EMT is good but at what cost??

Remember a nail or screw into a cable will show up some day and normally the home will not burn down

Just a little scary

rlb

But what I bet you have ALOT is “Objectionable Currents” and improperly bonded service conduits and so on. I would LOVE to get up to Illinois and snap some images of some services.

As I started doing my G & B seminars…I found out HOW bad it is getting on the many systems. it is actually starting to frighten me with what i am seeing in regards to conduit systems in the past few days.

Gosh…I read the title of this thread and thought it would involve conversation on 70’s singing groups with eating disorders. (sigh) Oh, well. Bon apetite…

Point taken, and touche’, Paul.

When you come up here, for your education class, come up a day early. I will show you all the issues areound here.

Again, we have to remember that NACHI is nationwide. Many different AHJs, with many different reasons for different standards.

This is not a ‘one size fits all’ situation.

Double Dog Dare Ya, guy. :mrgreen:

Will,

I would simply LOVE it…bad news is I think TOM has me running off somewhere else the very next day and plans all my flights so chances are I would not make it up a day early.

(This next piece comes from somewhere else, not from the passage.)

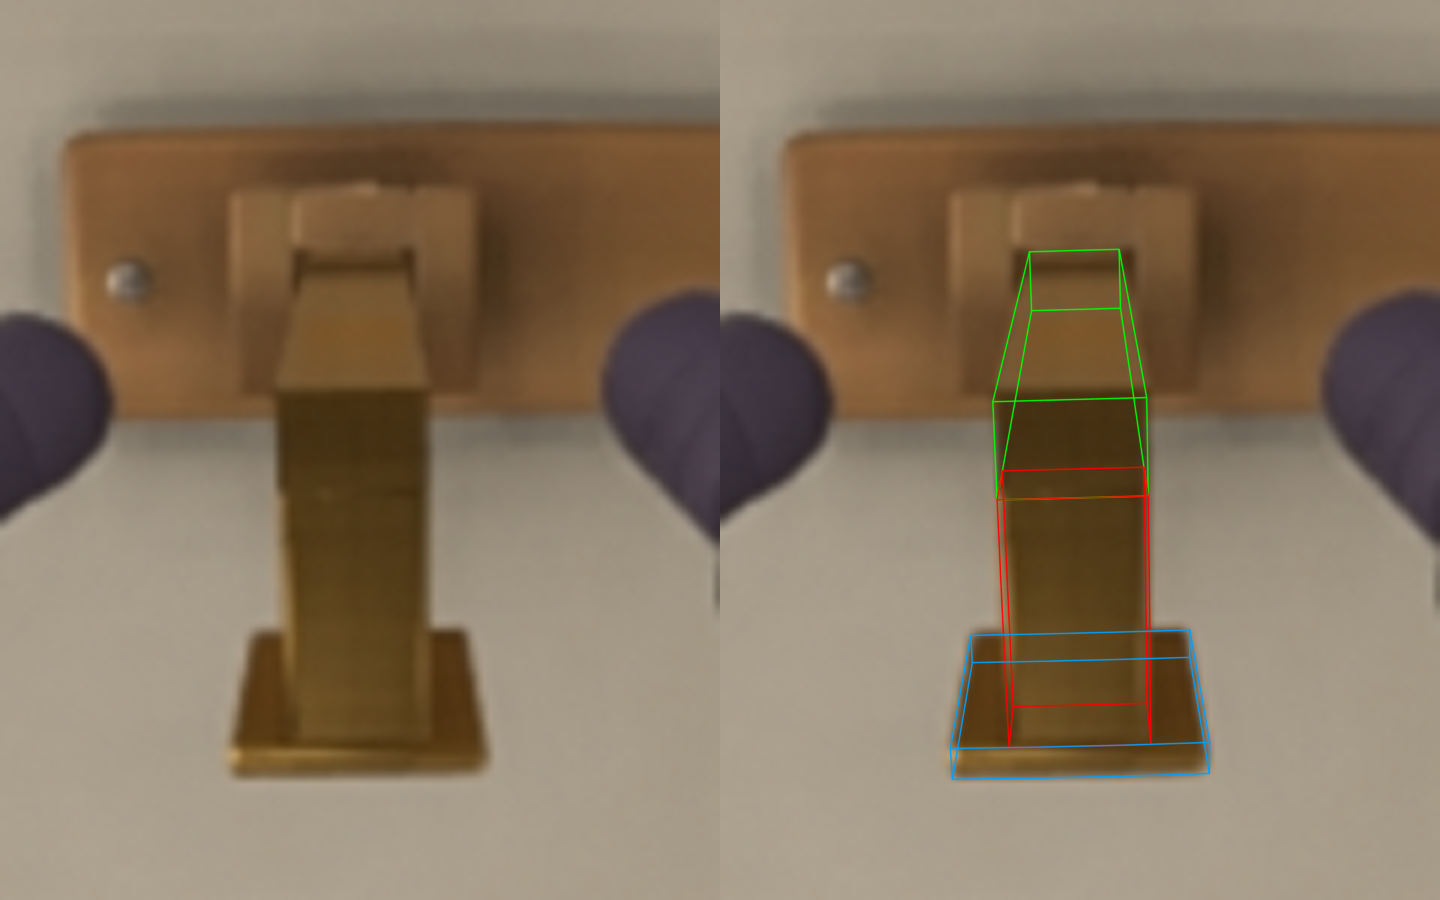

Their is always a good side and a bad side to different electrical systems, I find that while the advantage of EMT and so on helps to protect the wire, it happens to increase the potential for other issues in the complexity of understanding grounding and bonding which I believe is the MOST important part of the NEC as I have started doing these G & B seminars and learning more and more…I simply CAN’T settle my mind now as my knowledge is expanding so much…and 2002 NEC made it better, 2005 makes it even more better and from what i hear 2008 will clear UP many of the myths in how the concepts are applied.

What I need to do is possibly get up your way for a chapter meeting which i will plan the flights and so on and we can take a little tour of your area with my cam in tow…I am finding SO many violations with Conduit in the past week it is simply amazing.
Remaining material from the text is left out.